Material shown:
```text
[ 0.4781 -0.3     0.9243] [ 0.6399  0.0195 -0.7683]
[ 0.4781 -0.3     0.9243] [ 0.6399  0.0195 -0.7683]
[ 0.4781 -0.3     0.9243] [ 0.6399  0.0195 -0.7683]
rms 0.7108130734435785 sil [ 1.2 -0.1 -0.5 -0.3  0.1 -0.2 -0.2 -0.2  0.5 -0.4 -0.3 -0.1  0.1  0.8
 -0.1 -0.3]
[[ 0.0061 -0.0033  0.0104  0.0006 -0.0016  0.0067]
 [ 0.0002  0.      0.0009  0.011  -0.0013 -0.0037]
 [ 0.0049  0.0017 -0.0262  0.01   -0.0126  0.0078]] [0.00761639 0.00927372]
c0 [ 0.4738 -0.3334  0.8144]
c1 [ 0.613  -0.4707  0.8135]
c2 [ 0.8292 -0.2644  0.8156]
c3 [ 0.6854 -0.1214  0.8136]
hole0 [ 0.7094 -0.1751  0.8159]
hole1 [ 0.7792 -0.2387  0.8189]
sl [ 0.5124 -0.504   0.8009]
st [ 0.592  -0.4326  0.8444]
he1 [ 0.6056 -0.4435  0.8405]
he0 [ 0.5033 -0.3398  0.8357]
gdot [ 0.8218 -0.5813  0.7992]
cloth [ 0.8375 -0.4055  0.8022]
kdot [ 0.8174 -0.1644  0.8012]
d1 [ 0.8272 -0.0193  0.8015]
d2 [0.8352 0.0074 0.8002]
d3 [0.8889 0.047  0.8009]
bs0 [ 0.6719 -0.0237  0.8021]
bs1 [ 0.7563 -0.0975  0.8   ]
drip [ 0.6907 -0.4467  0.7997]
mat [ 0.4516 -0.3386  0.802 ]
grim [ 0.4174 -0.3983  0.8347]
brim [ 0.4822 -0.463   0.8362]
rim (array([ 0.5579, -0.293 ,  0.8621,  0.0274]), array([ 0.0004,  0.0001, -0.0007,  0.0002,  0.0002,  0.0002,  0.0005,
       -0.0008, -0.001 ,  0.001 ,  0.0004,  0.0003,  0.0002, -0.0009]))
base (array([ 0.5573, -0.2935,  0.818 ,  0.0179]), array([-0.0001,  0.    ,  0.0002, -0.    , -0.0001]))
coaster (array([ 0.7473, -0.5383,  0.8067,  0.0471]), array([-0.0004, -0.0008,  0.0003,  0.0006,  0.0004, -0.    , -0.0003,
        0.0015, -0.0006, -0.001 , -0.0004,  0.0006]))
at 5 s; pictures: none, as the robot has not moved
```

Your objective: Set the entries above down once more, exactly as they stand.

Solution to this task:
```text
[ 0.4781 -0.3     0.9243] [ 0.6399  0.0195 -0.7683]
[ 0.4781 -0.3     0.9243] [ 0.6399  0.0195 -0.7683]
[ 0.4781 -0.3     0.9243] [ 0.6399  0.0195 -0.7683]
rms 0.7108130734435785 sil [ 1.2 -0.1 -0.5 -0.3  0.1 -0.2 -0.2 -0.2  0.5 -0.4 -0.3 -0.1  0.1  0.8
 -0.1 -0.3]
[[ 0.0061 -0.0033  0.0104  0.0006 -0.0016  0.0067]
 [ 0.0002  0.      0.0009  0.011  -0.0013 -0.0037]
 [ 0.0049  0.0017 -0.0262  0.01   -0.0126  0.0078]] [0.00761639 0.00927372]
c0 [ 0.4738 -0.3334  0.8144]
c1 [ 0.613  -0.4707  0.8135]
c2 [ 0.8292 -0.2644  0.8156]
c3 [ 0.6854 -0.1214  0.8136]
hole0 [ 0.7094 -0.1751  0.8159]
hole1 [ 0.7792 -0.2387  0.8189]
sl [ 0.5124 -0.504   0.8009]
st [ 0.592  -0.4326  0.8444]
he1 [ 0.6056 -0.4435  0.8405]
he0 [ 0.5033 -0.3398  0.8357]
gdot [ 0.8218 -0.5813  0.7992]
cloth [ 0.8375 -0.4055  0.8022]
kdot [ 0.8174 -0.1644  0.8012]
d1 [ 0.8272 -0.0193  0.8015]
d2 [0.8352 0.0074 0.8002]
d3 [0.8889 0.047  0.8009]
bs0 [ 0.6719 -0.0237  0.8021]
bs1 [ 0.7563 -0.0975  0.8   ]
drip [ 0.6907 -0.4467  0.7997]
mat [ 0.4516 -0.3386  0.802 ]
grim [ 0.4174 -0.3983  0.8347]
brim [ 0.4822 -0.463   0.8362]
rim (array([ 0.5579, -0.293 ,  0.8621,  0.0274]), array([ 0.0004,  0.0001, -0.0007,  0.0002,  0.0002,  0.0002,  0.0005,
       -0.0008, -0.001 ,  0.001 ,  0.0004,  0.0003,  0.0002, -0.0009]))
base (array([ 0.5573, -0.2935,  0.818 ,  0.0179]), array([-0.0001,  0.    ,  0.0002, -0.    , -0.0001]))
coaster (array([ 0.7473, -0.5383,  0.8067,  0.0471]), array([-0.0004, -0.0008,  0.0003,  0.0006,  0.0004, -0.    , -0.0003,
        0.0015, -0.0006, -0.001 , -0.0004,  0.0006]))
at 5 s; pictures: none, as the robot has not moved
```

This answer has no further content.